Dans ce caïman vert de 10 millions d’habitants, nous avons sans aucun doute des défis politiques et économiques extraordinaires à surmonter, à commencer par le blocus américain, immoral et illégal. Nous avons la pauvreté, les contradictions, un projet de justice sociale mis à mal par la crise qu’il faut sauver à tout prix, mais nous avons aussi de magnifiques paysages, des gens nobles, chaleureux et bons, le meilleur tabac du monde et le meilleur café préparé au cours de longues et agréables conversations. Nous avons une culture vibrante, une histoire de luttes, des danseurs extraordinaires, un sens de l’humour unique et irrévérencieux, et un rire tonitruant que l’on entend partout.
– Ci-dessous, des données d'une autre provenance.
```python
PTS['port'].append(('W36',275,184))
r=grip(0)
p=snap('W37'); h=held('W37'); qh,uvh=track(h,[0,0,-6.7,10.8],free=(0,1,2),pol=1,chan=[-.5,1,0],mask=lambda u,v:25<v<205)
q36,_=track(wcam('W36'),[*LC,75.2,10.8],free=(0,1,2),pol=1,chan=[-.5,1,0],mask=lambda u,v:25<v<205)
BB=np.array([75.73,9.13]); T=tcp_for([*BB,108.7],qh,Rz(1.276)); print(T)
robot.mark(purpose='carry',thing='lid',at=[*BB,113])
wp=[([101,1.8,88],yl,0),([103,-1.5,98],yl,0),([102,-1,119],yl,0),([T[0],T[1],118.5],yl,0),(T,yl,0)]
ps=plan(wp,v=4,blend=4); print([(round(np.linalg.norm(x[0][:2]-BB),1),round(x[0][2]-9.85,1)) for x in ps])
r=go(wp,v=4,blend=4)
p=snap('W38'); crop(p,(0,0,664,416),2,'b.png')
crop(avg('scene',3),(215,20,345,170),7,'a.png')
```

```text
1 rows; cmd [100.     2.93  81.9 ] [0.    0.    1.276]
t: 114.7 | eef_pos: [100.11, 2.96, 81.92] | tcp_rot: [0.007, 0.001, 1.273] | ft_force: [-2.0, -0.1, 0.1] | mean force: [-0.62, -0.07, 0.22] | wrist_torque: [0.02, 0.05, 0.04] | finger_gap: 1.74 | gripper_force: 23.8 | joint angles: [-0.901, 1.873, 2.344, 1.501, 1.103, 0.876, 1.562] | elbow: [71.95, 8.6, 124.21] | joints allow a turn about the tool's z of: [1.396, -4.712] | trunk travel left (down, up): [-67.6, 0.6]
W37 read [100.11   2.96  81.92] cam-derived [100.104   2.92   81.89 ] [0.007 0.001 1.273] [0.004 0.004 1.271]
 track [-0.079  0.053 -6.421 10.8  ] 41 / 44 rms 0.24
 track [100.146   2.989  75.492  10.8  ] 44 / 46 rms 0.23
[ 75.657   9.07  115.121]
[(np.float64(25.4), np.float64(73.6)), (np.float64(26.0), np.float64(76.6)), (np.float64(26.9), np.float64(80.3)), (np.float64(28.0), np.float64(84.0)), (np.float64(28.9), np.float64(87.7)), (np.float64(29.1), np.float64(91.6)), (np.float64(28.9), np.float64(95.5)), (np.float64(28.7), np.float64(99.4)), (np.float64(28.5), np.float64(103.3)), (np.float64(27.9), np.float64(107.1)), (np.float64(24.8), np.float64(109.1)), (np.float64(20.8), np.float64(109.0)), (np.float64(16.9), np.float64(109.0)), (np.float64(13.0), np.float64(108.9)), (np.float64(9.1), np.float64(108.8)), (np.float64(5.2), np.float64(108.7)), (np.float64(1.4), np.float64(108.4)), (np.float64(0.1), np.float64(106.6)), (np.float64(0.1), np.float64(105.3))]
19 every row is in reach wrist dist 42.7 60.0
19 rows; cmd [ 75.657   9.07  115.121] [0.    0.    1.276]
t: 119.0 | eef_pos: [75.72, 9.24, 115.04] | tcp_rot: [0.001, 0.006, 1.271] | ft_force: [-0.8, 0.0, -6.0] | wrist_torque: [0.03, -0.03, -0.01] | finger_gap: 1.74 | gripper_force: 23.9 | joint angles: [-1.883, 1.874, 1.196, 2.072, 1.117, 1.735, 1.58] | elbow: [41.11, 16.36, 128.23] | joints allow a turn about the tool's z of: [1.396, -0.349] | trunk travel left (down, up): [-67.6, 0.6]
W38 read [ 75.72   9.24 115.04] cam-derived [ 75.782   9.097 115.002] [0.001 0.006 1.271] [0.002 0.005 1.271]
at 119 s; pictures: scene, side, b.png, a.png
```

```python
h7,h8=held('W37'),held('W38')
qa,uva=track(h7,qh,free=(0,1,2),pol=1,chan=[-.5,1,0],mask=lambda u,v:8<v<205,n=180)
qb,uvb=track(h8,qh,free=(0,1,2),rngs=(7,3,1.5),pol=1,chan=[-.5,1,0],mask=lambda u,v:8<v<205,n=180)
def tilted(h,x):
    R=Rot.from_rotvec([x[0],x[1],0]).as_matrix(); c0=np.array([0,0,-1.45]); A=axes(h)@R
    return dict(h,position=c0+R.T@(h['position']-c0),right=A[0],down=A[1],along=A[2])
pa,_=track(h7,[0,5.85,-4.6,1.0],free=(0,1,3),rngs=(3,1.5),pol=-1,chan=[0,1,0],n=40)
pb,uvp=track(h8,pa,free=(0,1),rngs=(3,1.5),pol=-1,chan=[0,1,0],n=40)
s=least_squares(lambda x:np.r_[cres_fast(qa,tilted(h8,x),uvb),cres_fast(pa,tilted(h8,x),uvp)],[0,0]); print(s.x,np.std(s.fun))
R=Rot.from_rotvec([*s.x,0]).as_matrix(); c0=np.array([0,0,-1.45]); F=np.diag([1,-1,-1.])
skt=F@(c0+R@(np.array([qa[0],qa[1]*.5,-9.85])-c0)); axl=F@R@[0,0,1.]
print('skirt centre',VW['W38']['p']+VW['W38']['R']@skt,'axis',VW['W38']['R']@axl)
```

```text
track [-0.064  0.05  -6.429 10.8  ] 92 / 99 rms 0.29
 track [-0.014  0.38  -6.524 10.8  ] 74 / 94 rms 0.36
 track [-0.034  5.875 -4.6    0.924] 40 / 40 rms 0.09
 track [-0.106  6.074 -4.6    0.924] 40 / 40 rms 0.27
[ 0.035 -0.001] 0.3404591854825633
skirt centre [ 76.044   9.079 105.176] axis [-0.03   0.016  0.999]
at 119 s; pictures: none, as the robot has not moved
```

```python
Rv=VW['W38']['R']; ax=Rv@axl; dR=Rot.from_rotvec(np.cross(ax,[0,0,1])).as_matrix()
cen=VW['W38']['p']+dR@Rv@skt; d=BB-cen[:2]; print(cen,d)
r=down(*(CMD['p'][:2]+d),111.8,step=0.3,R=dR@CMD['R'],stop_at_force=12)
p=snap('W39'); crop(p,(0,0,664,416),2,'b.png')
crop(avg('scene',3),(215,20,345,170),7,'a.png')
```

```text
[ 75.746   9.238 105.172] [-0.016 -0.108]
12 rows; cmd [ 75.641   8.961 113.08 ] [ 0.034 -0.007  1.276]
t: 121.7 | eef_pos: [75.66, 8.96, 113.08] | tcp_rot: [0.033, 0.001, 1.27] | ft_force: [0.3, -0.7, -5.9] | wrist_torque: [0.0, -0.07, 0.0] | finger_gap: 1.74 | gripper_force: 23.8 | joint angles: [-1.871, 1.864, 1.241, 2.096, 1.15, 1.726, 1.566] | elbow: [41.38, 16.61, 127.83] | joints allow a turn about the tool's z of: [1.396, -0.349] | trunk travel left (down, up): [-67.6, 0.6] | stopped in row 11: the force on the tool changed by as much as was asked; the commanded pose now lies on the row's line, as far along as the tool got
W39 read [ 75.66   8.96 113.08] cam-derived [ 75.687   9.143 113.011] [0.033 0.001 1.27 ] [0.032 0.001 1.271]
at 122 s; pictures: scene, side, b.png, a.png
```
Nous avons des coupures d’électricité et de la corruption, mais nous avons aussi une immense solidarité, qui a sauvé d’innombrables vies à travers le monde.

Cuba, comme tout pays, a ses lumières et ses ombres, mais elle est loin de cette représentation manichéenne totalement négative. C’est l’île dont Nicolás Guillén disait : « Ay Cuba, je te donne ma voix/Je te donne mon cœur ! »

L’île de Martí, Fidel, Che, Benny, Bola de Nieve, Wifredo Lam, Haydee Santamaría, Fina García et tant d’autres Cubains extraordinaires. L’île de « Patria o Muerte ! » (La Patrie ou la Mort !), qui, depuis plus de 67 ans, résiste à l’impérialisme américain au prix fort. Mais vous n’entendrez jamais cela de la bouche des médias hégémoniques et de la surabondance d’« influenceurs » qui reproduisent la pensée de groupe néolibérale. La vérité, comme dans le mythe de la caverne de Platon, est une quête qui commence véritablement lorsque nous tournons le dos aux multiples représentations qui veulent se faire passer pour la réalité.